A Beautiful Friendship
by David Weber

cover for A Beautifl Friendship by David Weber
Hardcover 2011
Baen Books
www.almadenbooks.com
ISBN: 978-1-4516-3747-2

Rating: 5 paws (out of 5)

five poly paws on trans background

David Weber is an exceptionally well-known writer among those who read science fiction, most particularly for his military science fiction series featuring Honor Harrington. The series spans Honor’s career in the Royal Manticoran Navy from midshipman to Grand Duchess and Admiral. And wherever Honor went, she was accompanied by her treecat, Nimitz, usually riding on her specially-padded shoulder.
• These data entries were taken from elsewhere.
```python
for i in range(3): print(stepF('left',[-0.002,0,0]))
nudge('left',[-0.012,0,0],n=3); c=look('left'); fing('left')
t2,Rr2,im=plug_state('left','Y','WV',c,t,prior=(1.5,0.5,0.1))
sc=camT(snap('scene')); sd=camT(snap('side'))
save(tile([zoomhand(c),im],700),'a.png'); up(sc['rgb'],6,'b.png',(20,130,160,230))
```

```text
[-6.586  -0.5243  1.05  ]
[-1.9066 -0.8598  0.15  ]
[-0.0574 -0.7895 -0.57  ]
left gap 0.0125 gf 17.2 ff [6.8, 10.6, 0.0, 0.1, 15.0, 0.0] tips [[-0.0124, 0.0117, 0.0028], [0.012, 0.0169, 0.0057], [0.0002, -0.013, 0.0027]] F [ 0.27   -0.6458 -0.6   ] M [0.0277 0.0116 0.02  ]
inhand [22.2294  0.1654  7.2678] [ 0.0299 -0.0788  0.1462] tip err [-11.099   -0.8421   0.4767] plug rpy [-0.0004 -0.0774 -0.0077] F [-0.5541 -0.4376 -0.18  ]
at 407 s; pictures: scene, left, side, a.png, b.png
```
Honor was born on Sphinx, a planet in the Star Kingdom of Manticore–a world settled by colonists from Earth. Treecats were the native sentient species on Sphinx, six-legged, telepathic, and looking something like domestic cats with very long prehensile tails. Treecats and humans sometimes formed an empathic lifelong bond.

A Beautiful Friendship is the story of Stephanie Harrington, one of Honor’s ancestors, and the colonist who made first contact with the treecats. This is a coming-of-age story, showing interactions between human and treecat even as Stephanie is growing up and trying to figure out what to do with herself and her future. It’s a colonization story, set on a pioneer planet that still holds many dangers, with people exploring and learning about their new home. And it’s also a classic “first-contact” story, handling the complicated twists and turns that occur when the colonists realize that they share the planet with another sentient species–and that species was there first!

Most of the story is told from Stephanie’s point of view–this is her story, make no mistake. Occasional scenes and chapters fill in gaps using some of the adults as viewpoint characters where absolutely necessary to the plot. The other main viewpoint character is Lionheart, Stephanie’s treecat, or as he is referred to by his clan, Climbs Quickly. The chapters from his point of view, explaining treecat society and motivations is a real treat. The treecats find “two-legs” very confusing. For those familiar with Carole Nelson Douglas’s Midnight Louie mysteries, these chapters are a similar read to those from Louie’s viewpoint (a Las Vegas private eye with four black paws–see here for a review of Midnight Louie’s latest).

While Stephanie is an exceptionally bright girl, she is also quick-to-anger, and fiercely protective of those she loves. When she is in trouble, she looks for a logical solution to the problem, and really tries to think outside the box. But sometimes there isn’t an easy or quick solution, and she ended up frustrated, but that made the book a more satisfying read as she worked her way through more complex and layered problems.

I particularly enjoyed the insight into treecat society and their description of human activities–“Why should they need a nest place so large?” I also enjoyed the brief forays into the economics of colonization, and the concept of aided immigration: paying for your passage to the colony and earning the right to vote sooner versus having the government cover your passage and then paying taxes for several years before you voted in planetary elections.

While clearly aimed at and marketed as a young adult book, A Beautiful Friendship is suitable for people of all ages, most especially those who have shared a special relationship with a feline at some point in their lives.

A Beautiful Friendship is based on a short story of the same title, which appeared in the anthologies More Than Honor and Worlds of Weber.